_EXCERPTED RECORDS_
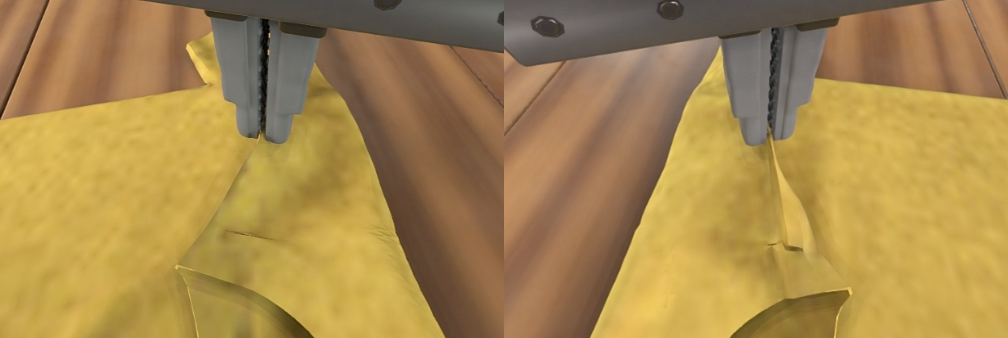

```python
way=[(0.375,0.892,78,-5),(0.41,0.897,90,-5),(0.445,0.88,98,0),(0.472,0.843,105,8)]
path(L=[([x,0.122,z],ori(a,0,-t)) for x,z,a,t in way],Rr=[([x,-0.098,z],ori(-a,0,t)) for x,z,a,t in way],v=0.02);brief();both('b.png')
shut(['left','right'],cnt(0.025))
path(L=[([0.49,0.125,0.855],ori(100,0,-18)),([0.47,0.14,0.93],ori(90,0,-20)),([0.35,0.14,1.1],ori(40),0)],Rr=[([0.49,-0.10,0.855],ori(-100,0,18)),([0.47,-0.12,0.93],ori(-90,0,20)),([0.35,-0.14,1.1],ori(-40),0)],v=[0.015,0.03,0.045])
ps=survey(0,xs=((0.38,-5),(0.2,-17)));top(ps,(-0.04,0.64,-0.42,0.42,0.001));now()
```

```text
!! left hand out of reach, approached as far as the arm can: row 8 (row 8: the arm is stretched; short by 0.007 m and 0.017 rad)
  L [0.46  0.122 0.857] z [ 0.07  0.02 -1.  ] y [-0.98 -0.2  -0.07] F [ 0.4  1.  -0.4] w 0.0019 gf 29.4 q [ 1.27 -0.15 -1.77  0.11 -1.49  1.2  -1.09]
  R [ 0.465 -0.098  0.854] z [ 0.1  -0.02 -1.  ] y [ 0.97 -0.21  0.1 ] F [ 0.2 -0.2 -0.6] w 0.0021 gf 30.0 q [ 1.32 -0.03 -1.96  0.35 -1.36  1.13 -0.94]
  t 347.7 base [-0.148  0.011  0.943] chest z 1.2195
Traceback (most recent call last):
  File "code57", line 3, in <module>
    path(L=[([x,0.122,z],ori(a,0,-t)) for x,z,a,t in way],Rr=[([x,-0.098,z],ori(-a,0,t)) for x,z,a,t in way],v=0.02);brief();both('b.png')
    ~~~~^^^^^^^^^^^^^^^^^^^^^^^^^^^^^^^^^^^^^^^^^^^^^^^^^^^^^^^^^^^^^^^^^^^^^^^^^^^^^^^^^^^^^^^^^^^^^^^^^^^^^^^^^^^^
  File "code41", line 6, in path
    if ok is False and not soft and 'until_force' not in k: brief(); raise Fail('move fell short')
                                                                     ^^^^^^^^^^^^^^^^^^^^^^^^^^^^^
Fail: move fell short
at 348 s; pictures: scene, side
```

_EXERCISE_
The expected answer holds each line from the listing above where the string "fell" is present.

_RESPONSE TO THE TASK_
    if ok is False and not soft and 'until_force' not in k: brief(); raise Fail('move fell short')
Fail: move fell short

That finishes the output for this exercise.